Monday 21 May 2012

21 V 12

Monday, so drawing.... woke desperate and not knowing anything. Decided to use really beautiful paper so if I couldn't respect my abilities I could at least respect the paper - hand made, heavy, glorious - even for the quickies I used a heavy Arches. Wanted Chinese ink and couldn't find any - have I finally used it all? - didn't want to have to grind any in the course of the session. Settled for a pot labeled 'walnut and gin 2010'. My own, obviously. It was OK, capable of delicate nuance but loaded with greasy flecks. Given the poverty of my work, scarcely relevant.Waste of Fabienne who is a very good model.
So, so - the only way to get through the two hours was to remind myself that the afternoon was mine and I could use the time to work on this beautiful paper and try and make these images work. That got me through the two hours, anyway.
By the afternoon, needed to sleep (bad night) By the time I got to the studio was even more hesitant and nervous than when I'd done the wretched things.
One looked good. Then I over-reached myself. 
Tomorrow might find a route.
At least the paper can take punishment, it is so willing to be abused.
All this, I think, is because yesterday for the first time I did the course of the Artistes a Suivre.  Normally I'm in it or I'm away, whatever, so Ive never actually gone out and visited the expos. Yesterday M offered to drive and we did at least half and maybe three-quarters of the course. Now its hard for me to know what is significant... I so enjoyed the company of M for 8 hours plus, having forgotten the profound pleasure of friendship and shared interests, and was beside myself with happiness. So I can't tell what was good art, what bad (though actually, yes I can -) or what mattered about the day.
But woke thinking how sad it all was. So many decent artists, so many man hours, so much endeavor and care and hope. Yet again forced to confront my own worth and yet again forced to find I've fallen short. And no point in any of it.
One artist whose work I liked in the catalogue seemed to be mirroring my endeavors so I could measure his successes and failures and in his large body of work found two successes, not very successful at that. And they were more successful than any of mine.

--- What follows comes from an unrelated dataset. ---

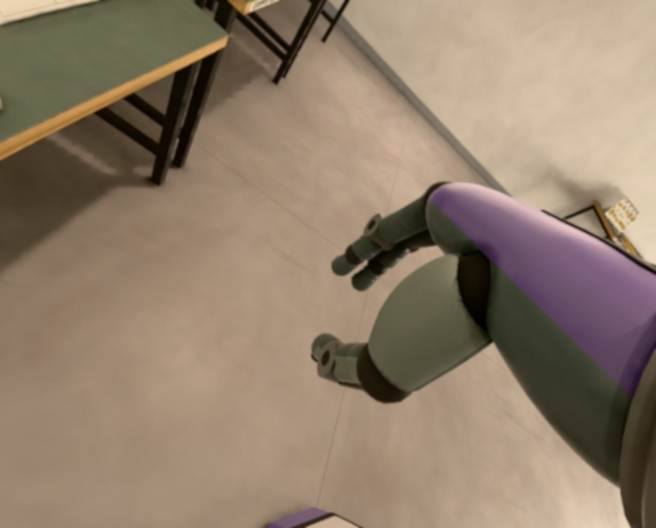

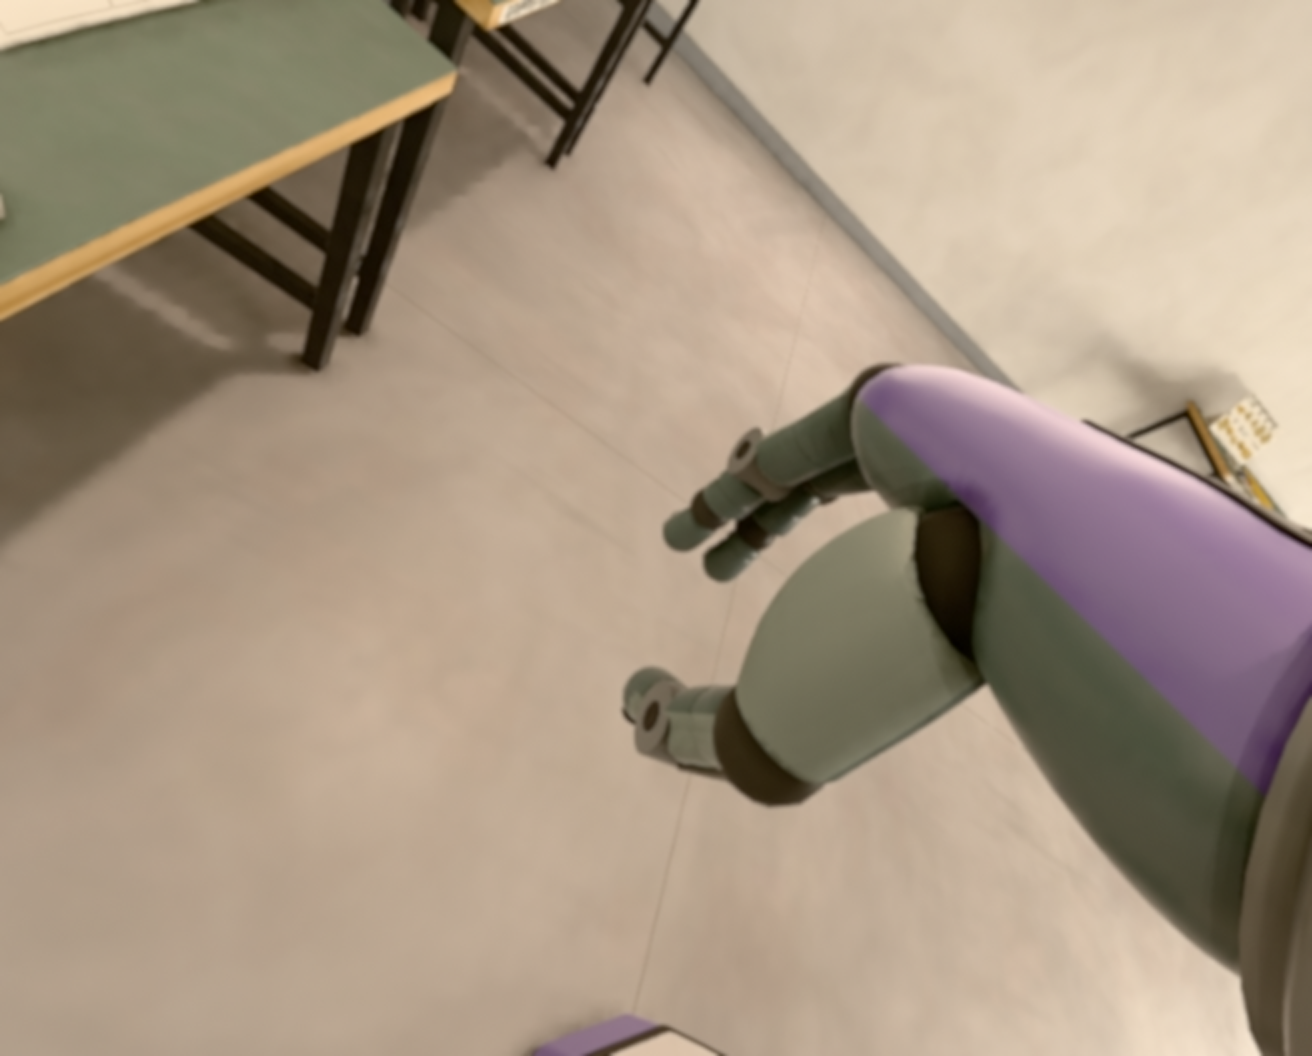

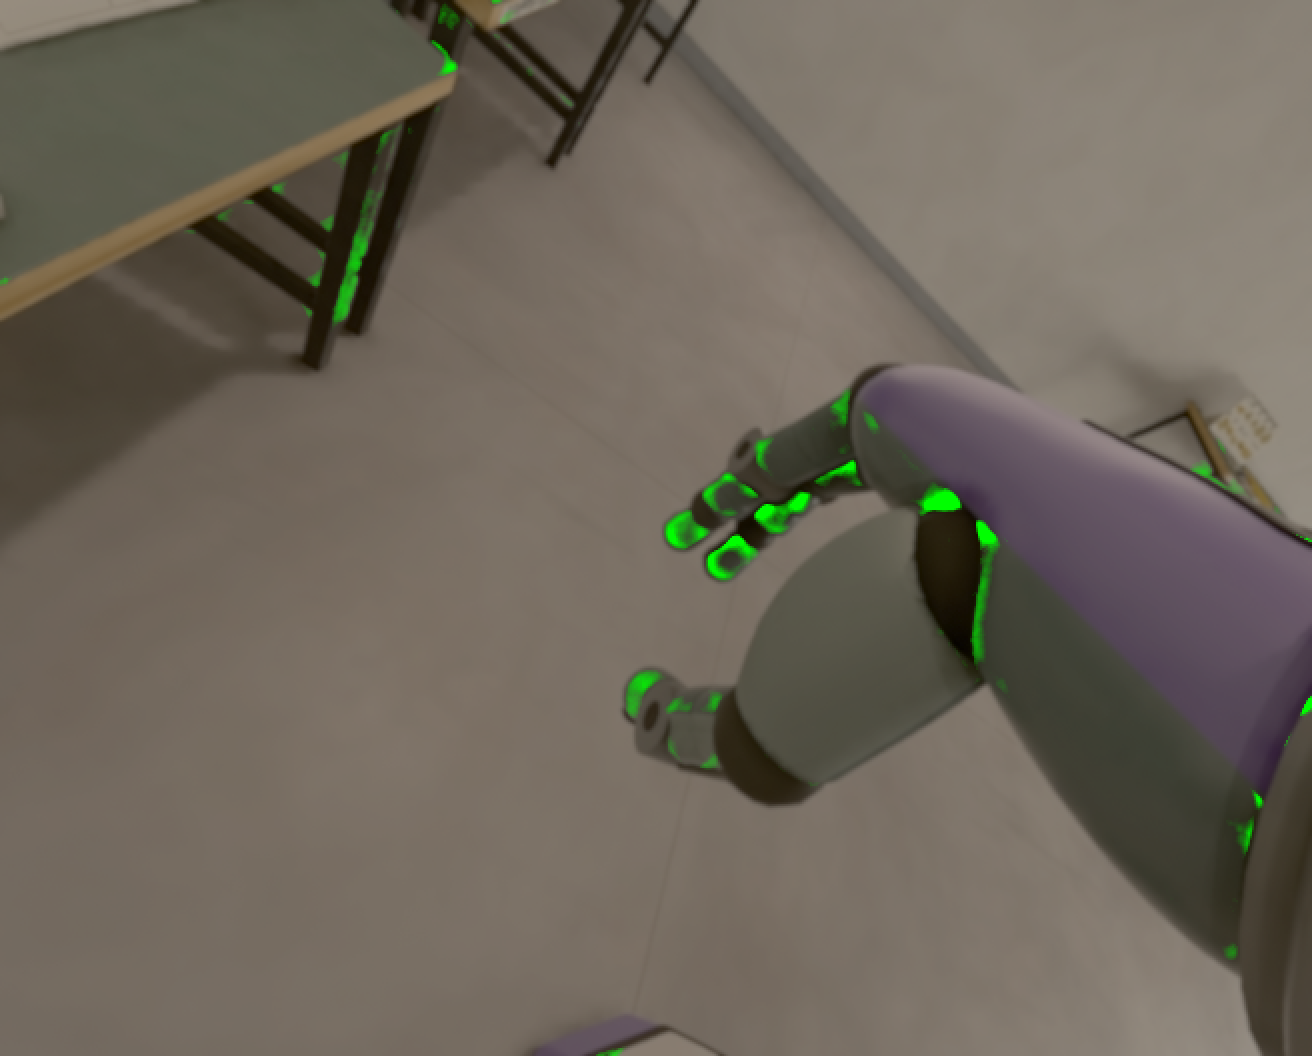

Spoke to Ursula at Carmen's launch on Thursday. She has given up art and taken to Tai Chi.  Shes older than me and after a lifetimes struggle has quit... says its better, says shes less nervous, says it is good not having to think about painting all the time.

In the despair this morning I decided to stop (not for the first time but the first time for a few years) Immediately my mind hissed, so what will you do? Other women manage houses and meals effectively. Other women write, criticism, stories, reportage. Poetry. Come to think of it, I do all this too though not very well, indeed not at all well.
Hey ho. I'm taking myself too seriously. Lets just press on; for if it doesn't matter, why not?